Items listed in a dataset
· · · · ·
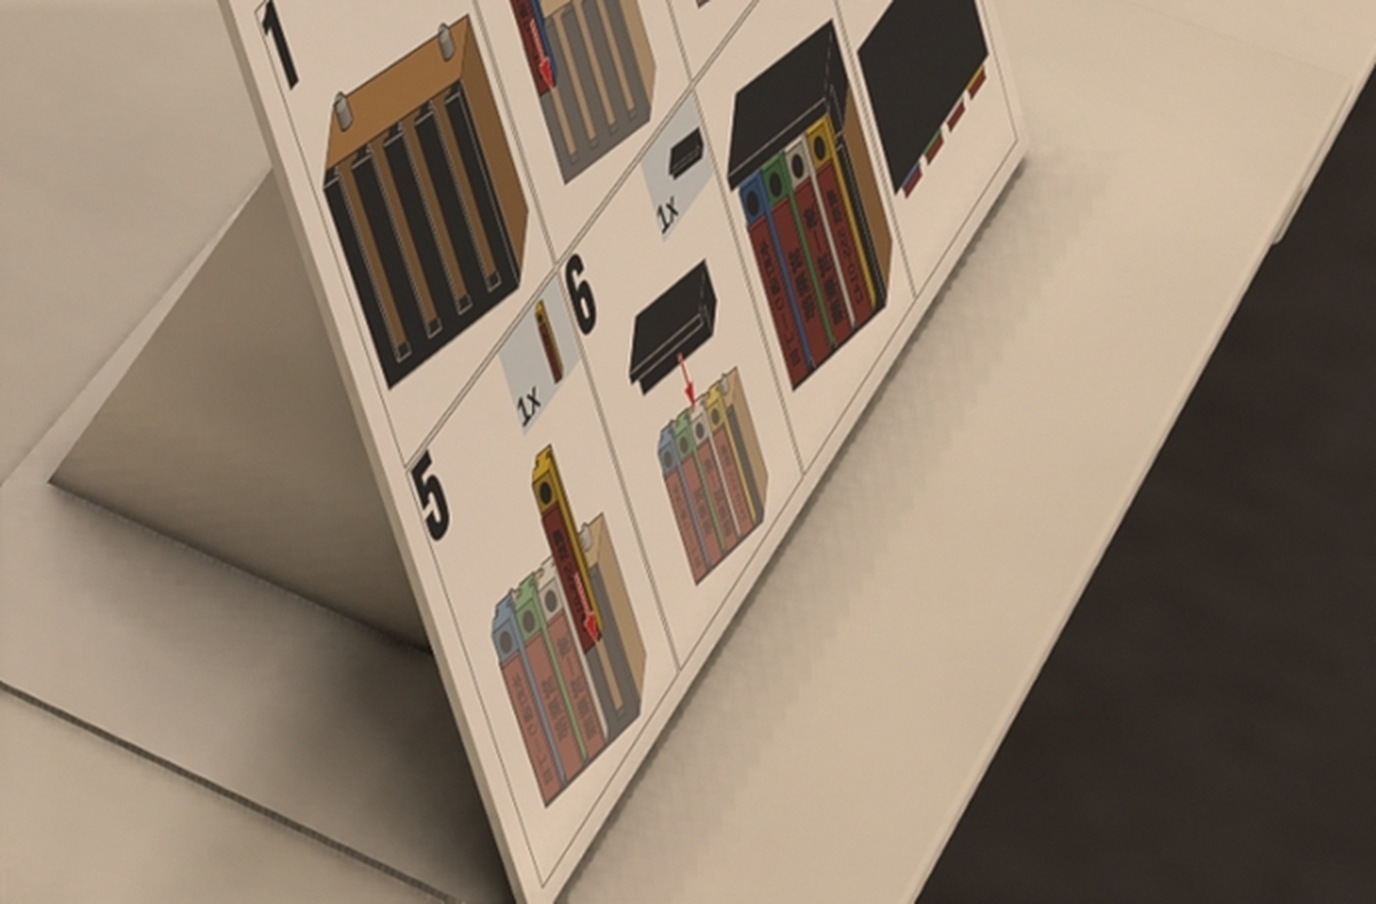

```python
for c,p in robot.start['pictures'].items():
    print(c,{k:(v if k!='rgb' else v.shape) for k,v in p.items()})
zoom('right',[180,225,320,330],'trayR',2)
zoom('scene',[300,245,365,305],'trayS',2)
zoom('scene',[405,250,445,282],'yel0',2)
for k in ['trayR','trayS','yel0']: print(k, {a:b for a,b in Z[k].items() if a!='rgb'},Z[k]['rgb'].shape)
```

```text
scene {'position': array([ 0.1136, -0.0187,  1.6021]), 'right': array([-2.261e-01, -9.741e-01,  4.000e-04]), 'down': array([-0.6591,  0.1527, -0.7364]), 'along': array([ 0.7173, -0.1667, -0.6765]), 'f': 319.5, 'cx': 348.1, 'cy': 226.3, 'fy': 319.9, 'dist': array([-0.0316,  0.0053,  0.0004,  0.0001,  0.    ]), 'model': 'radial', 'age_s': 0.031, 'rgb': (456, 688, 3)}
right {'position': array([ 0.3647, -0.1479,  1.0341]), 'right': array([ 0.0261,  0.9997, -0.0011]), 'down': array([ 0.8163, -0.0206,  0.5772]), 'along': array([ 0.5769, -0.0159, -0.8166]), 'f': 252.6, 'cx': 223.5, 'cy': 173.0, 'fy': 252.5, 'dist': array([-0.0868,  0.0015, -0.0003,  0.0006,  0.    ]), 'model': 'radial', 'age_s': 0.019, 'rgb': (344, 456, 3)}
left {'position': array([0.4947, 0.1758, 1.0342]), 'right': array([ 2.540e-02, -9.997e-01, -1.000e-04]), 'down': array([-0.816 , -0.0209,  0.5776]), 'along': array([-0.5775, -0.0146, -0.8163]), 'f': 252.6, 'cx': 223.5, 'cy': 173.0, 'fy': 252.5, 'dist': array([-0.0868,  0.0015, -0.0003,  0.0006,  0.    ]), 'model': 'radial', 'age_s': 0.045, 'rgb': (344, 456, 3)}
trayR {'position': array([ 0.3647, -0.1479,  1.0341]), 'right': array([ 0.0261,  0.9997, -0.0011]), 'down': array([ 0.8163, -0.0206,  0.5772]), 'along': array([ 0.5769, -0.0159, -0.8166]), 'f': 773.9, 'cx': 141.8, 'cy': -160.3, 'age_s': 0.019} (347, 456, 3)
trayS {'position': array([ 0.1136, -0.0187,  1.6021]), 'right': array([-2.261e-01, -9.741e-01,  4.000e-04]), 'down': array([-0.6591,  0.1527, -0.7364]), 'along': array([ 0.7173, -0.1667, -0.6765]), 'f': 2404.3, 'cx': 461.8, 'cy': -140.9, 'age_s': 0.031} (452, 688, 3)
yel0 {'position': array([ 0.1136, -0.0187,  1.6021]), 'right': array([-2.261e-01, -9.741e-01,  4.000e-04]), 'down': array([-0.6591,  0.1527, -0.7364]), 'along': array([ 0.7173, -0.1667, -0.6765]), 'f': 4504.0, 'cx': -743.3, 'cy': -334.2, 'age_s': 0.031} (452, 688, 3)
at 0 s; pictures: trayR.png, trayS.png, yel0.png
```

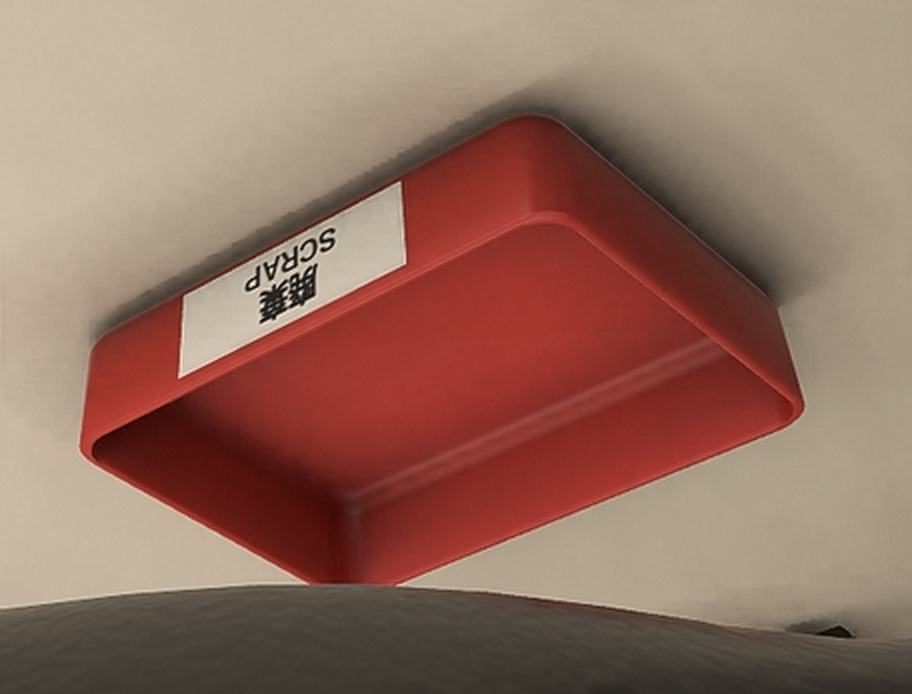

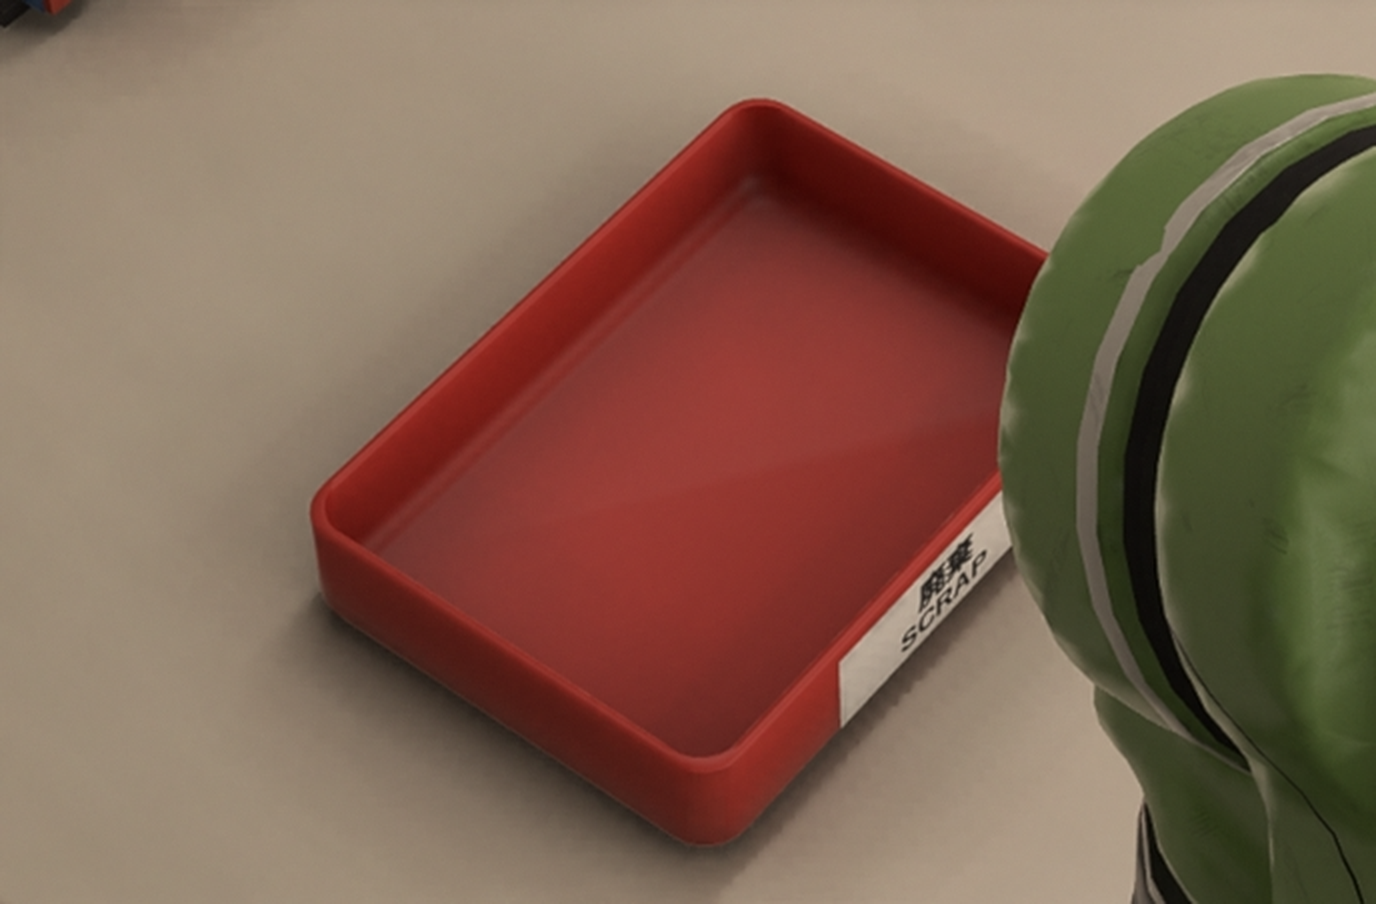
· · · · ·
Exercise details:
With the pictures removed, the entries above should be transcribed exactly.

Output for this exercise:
```python
for c,p in robot.start['pictures'].items():
    print(c,{k:(v if k!='rgb' else v.shape) for k,v in p.items()})
zoom('right',[180,225,320,330],'trayR',2)
zoom('scene',[300,245,365,305],'trayS',2)
zoom('scene',[405,250,445,282],'yel0',2)
for k in ['trayR','trayS','yel0']: print(k, {a:b for a,b in Z[k].items() if a!='rgb'},Z[k]['rgb'].shape)
```

```text
scene {'position': array([ 0.1136, -0.0187,  1.6021]), 'right': array([-2.261e-01, -9.741e-01,  4.000e-04]), 'down': array([-0.6591,  0.1527, -0.7364]), 'along': array([ 0.7173, -0.1667, -0.6765]), 'f': 319.5, 'cx': 348.1, 'cy': 226.3, 'fy': 319.9, 'dist': array([-0.0316,  0.0053,  0.0004,  0.0001,  0.    ]), 'model': 'radial', 'age_s': 0.031, 'rgb': (456, 688, 3)}
right {'position': array([ 0.3647, -0.1479,  1.0341]), 'right': array([ 0.0261,  0.9997, -0.0011]), 'down': array([ 0.8163, -0.0206,  0.5772]), 'along': array([ 0.5769, -0.0159, -0.8166]), 'f': 252.6, 'cx': 223.5, 'cy': 173.0, 'fy': 252.5, 'dist': array([-0.0868,  0.0015, -0.0003,  0.0006,  0.    ]), 'model': 'radial', 'age_s': 0.019, 'rgb': (344, 456, 3)}
left {'position': array([0.4947, 0.1758, 1.0342]), 'right': array([ 2.540e-02, -9.997e-01, -1.000e-04]), 'down': array([-0.816 , -0.0209,  0.5776]), 'along': array([-0.5775, -0.0146, -0.8163]), 'f': 252.6, 'cx': 223.5, 'cy': 173.0, 'fy': 252.5, 'dist': array([-0.0868,  0.0015, -0.0003,  0.0006,  0.    ]), 'model': 'radial', 'age_s': 0.045, 'rgb': (344, 456, 3)}
trayR {'position': array([ 0.3647, -0.1479,  1.0341]), 'right': array([ 0.0261,  0.9997, -0.0011]), 'down': array([ 0.8163, -0.0206,  0.5772]), 'along': array([ 0.5769, -0.0159, -0.8166]), 'f': 773.9, 'cx': 141.8, 'cy': -160.3, 'age_s': 0.019} (347, 456, 3)
trayS {'position': array([ 0.1136, -0.0187,  1.6021]), 'right': array([-2.261e-01, -9.741e-01,  4.000e-04]), 'down': array([-0.6591,  0.1527, -0.7364]), 'along': array([ 0.7173, -0.1667, -0.6765]), 'f': 2404.3, 'cx': 461.8, 'cy': -140.9, 'age_s': 0.031} (452, 688, 3)
yel0 {'position': array([ 0.1136, -0.0187,  1.6021]), 'right': array([-2.261e-01, -9.741e-01,  4.000e-04]), 'down': array([-0.6591,  0.1527, -0.7364]), 'along': array([ 0.7173, -0.1667, -0.6765]), 'f': 4504.0, 'cx': -743.3, 'cy': -334.2, 'age_s': 0.031} (452, 688, 3)
at 0 s; pictures: trayR.png, trayS.png, yel0.png
```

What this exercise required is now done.